Brass Bands in the 1850s
We usually imagine the ornate Victorian gazebos that once were bandstands as belonging more in the fanciful and diminutive setting of toy railroads than to the leviathan of the industrial age that spawned them. Yet even when seen in an artificially serene context, those quaint nostalgic objects remind us of real, instead of toy, engines that were used not for recreation but to get to wherever there was a profit to be made as fast as possible. The bandstands, too, were not simply conjurings of small-town dreamers.
By the 1850s music in America was becoming big business. Both amateur and professional musical organizations were thriving. And the eminent Boston music journalist John Sullivan Dwight, together with numerous colleagues, was promoting, guiding, and frequently condemning popular music fashions in the course of reporting and polemicizing on the brass band movement in America before, during, and after the Civil War.

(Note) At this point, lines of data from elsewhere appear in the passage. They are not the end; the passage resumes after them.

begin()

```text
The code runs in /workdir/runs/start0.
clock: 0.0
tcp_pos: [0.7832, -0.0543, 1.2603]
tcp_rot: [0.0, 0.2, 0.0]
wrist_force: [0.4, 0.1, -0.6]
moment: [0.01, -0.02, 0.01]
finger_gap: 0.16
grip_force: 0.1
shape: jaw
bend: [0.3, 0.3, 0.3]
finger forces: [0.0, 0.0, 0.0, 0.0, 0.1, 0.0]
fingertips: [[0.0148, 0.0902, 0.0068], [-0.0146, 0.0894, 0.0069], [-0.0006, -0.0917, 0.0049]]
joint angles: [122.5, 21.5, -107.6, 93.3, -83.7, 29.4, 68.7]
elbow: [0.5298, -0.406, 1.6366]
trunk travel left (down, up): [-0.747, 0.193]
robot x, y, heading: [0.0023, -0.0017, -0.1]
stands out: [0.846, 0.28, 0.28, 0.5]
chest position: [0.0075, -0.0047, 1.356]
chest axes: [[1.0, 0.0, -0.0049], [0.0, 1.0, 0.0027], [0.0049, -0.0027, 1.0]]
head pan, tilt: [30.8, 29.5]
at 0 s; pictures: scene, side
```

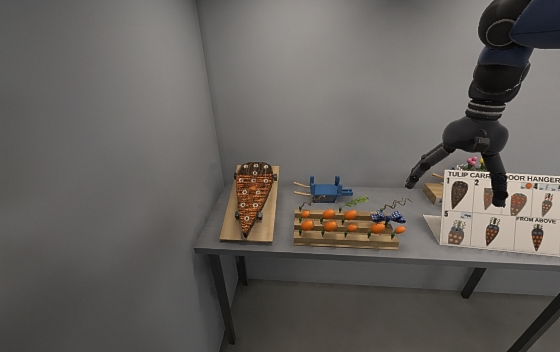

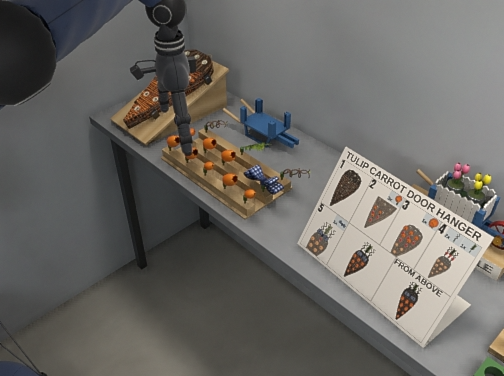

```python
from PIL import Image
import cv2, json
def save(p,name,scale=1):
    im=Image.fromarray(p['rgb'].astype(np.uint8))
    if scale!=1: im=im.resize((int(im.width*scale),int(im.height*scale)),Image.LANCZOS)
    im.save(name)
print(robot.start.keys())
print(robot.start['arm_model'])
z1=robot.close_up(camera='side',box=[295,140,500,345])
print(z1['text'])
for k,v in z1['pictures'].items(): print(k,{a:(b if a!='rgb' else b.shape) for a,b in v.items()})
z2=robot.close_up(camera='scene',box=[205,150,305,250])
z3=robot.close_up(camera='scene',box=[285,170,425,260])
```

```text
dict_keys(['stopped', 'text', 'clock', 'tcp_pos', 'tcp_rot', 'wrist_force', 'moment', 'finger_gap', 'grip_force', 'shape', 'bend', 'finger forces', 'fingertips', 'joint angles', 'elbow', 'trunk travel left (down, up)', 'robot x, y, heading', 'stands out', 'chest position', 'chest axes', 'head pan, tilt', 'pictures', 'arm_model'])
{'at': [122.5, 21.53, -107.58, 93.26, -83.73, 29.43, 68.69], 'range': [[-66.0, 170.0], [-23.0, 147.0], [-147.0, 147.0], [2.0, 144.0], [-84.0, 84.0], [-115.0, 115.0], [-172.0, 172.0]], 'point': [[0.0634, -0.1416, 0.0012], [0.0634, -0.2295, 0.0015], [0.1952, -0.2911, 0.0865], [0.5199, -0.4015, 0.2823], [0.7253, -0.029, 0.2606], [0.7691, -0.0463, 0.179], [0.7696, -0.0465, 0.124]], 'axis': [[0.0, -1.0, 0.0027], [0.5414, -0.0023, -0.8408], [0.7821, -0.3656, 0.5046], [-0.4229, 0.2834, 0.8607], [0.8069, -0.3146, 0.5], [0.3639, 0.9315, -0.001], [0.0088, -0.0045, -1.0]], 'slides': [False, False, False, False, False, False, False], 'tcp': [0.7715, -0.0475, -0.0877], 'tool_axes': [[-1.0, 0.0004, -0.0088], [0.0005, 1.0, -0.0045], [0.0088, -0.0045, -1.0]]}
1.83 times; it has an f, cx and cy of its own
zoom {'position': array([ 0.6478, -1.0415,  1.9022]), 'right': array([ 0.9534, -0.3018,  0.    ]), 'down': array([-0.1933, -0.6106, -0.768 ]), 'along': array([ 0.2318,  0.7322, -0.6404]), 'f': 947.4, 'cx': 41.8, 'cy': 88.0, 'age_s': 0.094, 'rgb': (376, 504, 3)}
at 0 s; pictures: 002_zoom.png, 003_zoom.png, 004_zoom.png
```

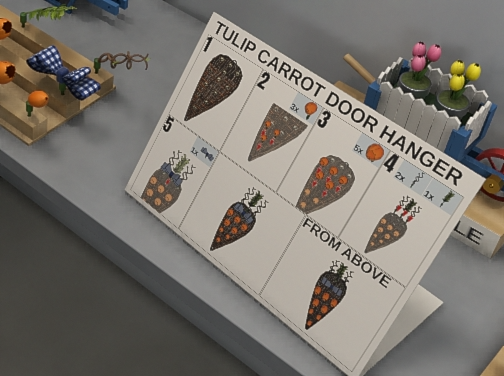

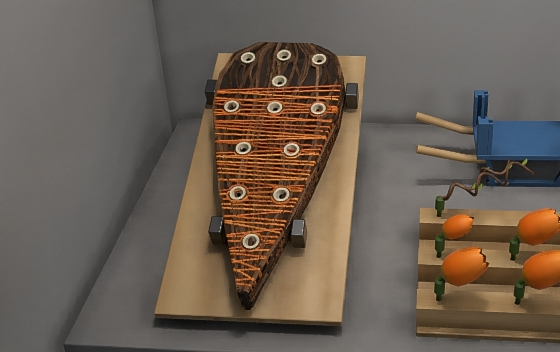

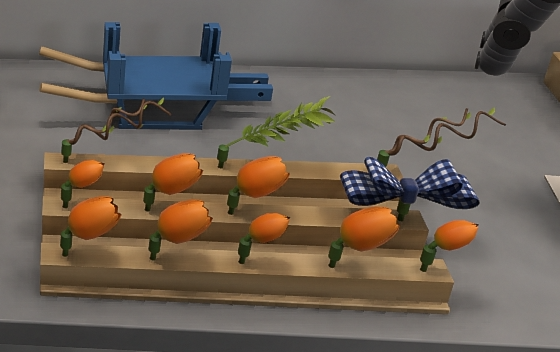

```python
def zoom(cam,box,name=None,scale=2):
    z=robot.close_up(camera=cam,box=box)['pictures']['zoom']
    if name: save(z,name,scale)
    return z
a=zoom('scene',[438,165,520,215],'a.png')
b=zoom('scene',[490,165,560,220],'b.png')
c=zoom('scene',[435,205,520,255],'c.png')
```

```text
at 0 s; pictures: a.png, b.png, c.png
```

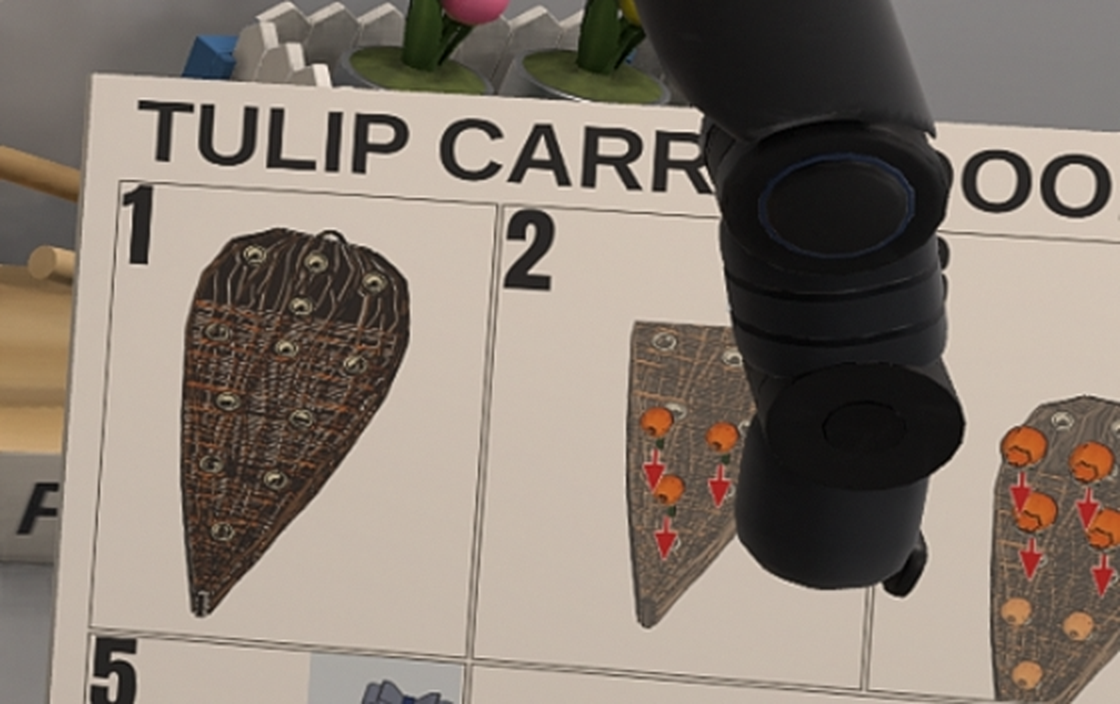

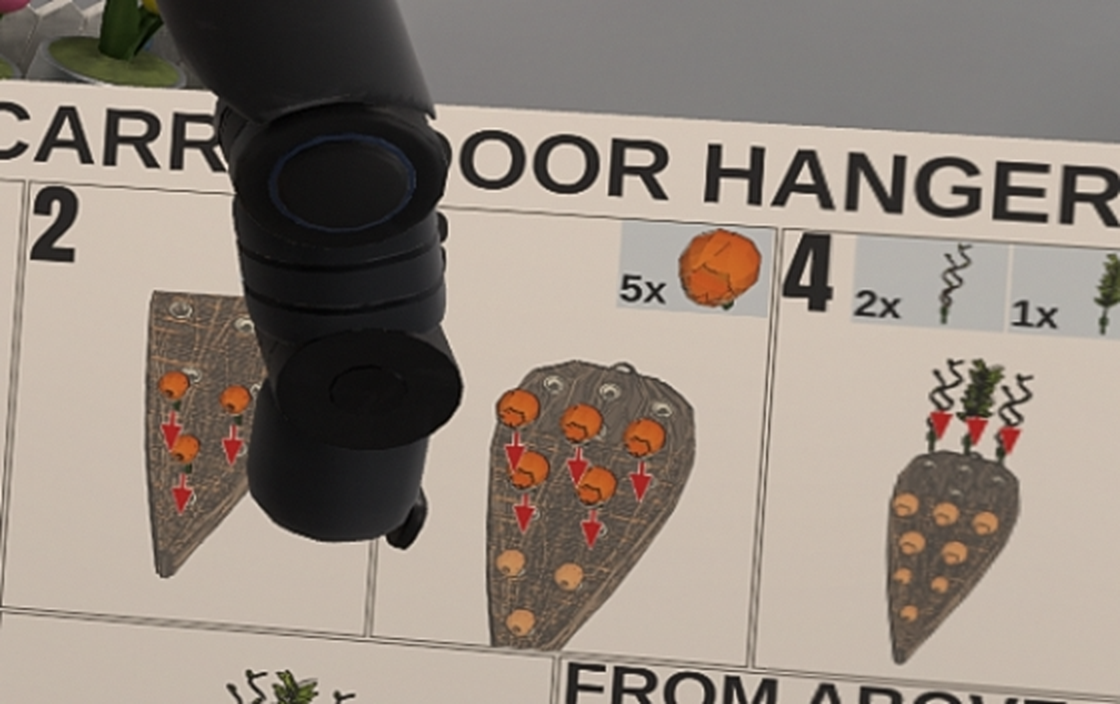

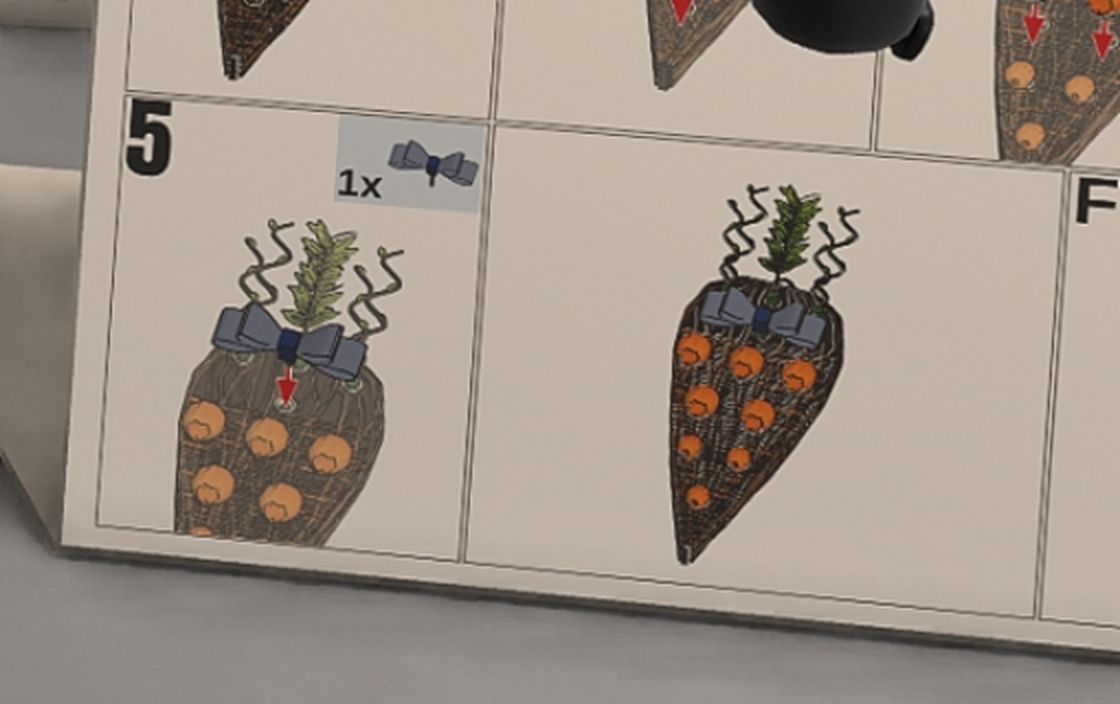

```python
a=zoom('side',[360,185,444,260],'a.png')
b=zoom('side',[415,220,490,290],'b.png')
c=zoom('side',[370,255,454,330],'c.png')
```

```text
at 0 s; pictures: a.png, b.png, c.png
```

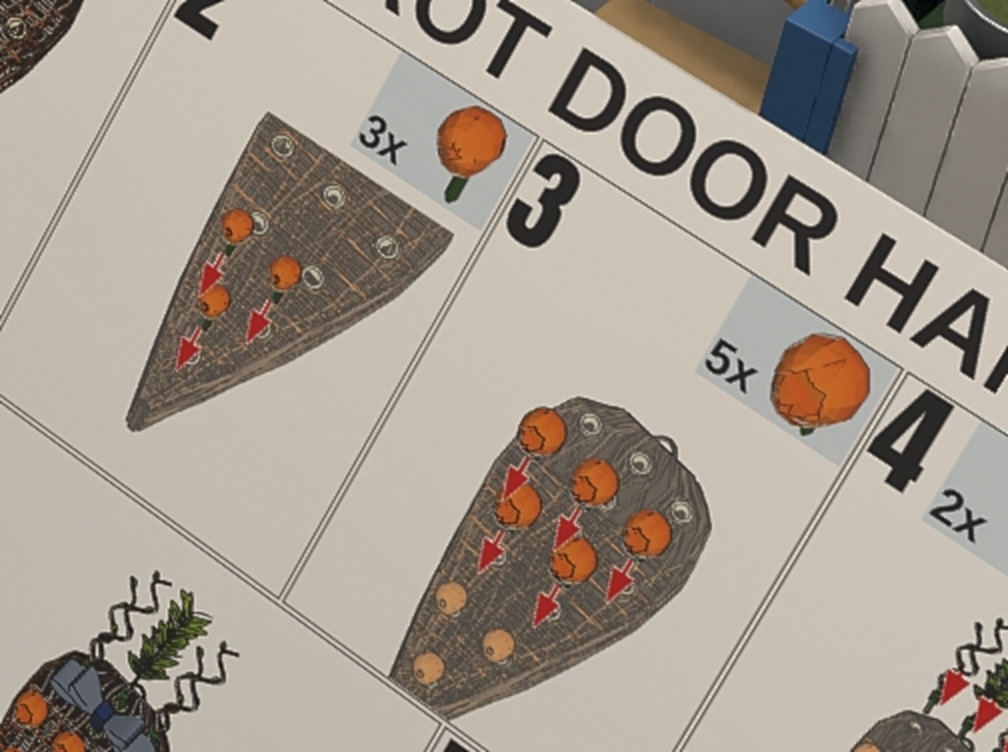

"When shall we have music for the People?" asks Dwight in 1852. "Music that all who will may hear, without money and without price; free to all ears, as the sparkling fountain on the [Boston] Common is, to all eyes."3 But by the following year he reports with a sense of growing horror on the development of a new kind of popular music-making that threatens to fulfill his dream with a vengeance nearly as cruel, one is led to suppose, as the curse on the sorcerer's apprentice. "All at once," he writes, "the idea of a Brass Band shot forth: and from this prolific germ sprang up a multitude of its kind in every part of the land, like the crop of iron men from the infernal seed of the dragon's teeth. And, as if the invention of new and deadlier implements of war, which came out about the same time, had hardened mens' hearts, all the softer companions of the savage science [the woodwinds] were banished."4 And later in the same issue he asks rhetorically: "Are the business and politics of the day so harsh, that the tones of our street music must, in correspondence, renounce all their sincerity and gentleness, and become mere bluster?"5 Indeed they must have, for three months later he reports on the summer concerts on the Common, with some chagrin: "The experiment succeeds beyond doubt or cavil," adding that "the music might be better, with larger and more especial organization, but under the circumstances it has been very good, and has been drunk in with every sign of attention and delight by a continually increasing crowd of listeners. There could not have been fewer than ten thousand persons, of all ages and classes, on the common the two last times."6 By the summer of 1857 Dwight is nearly beside himself. "How can we continue the discussion of Brass Bands," he complains, melting, we imagine, in the mid-August heat, "in such intensity of dog-days! It is aggravating to think of them. But the Promenade Concerts at the Music Hall go on, with more and more success, and prove what fine things might be done."7 The next week he adds: "We want volumes of sound, but not folio volumes."8
If the all-brass bands grate on Dwight's nerves, in combination with artillery and fireworks they offend both his sense of economy and his sense of smell. "The most noisy, rowdy, pop-gun and cracker-firing style of free expenditure" is his characterization of Fourth of July celebrations.9 And after announcing, apropos of Boston's annual anniversary celebration on September 17, that "nothing looms in the immediate distance but Mr. Burditt's monster brass band and cannonade concert,"10 he subsequently declines to review the event thus: "The windward position which we took, to avoid the smell of 'villainous saltpetre,' had an unfortunate effect on the music, so that we borrow the account of the Courier."11
Nothing, however, offends Dwight's sensibilities so much as the introduction of brass bands at serious occasions such as this one sponsored by his Alma Mater: "Last week we had commencement--commencement at old Harvard--and as usual, a Boston band assisted at the exercises. But--Ichabod!--the glory has departed. Brass, brass, brass,--nothing but brass."12
The bands that Dwight sought so consistently to reform or to have relegated to what he considered their proper place--the street--were what he called military as opposed to civil. And he ascribes to them not only a penchant for music of a warlike nature but dependence on the support of the military. "It is the military employment," he writes in 1856, "which creates and supports all our bands."13 In assessing Dwight's statement we must remember that bands, whether made up of full-time professional musicians or amateurs, were not part of the U.S. military before the Civil War era, the years during which Dwight wrote, and that they could be and indeed were supported in many ways other than by military officers. Band concerts were supported by private subscription, public funds administered by local elected officials, and, even during the Civil War, by private industry. In 1862 band concerts in New York's Central Park were paid for by the railroads to increase fare income by transporting out-of-town concertgoers.14 Indeed, the brass band movement in America warrants comparison, however cautious, with a parallel movement in Britain; for in America, as in industrial England, amateur bands were also formed by workingmen. Yet the differences, as will be seen, were great.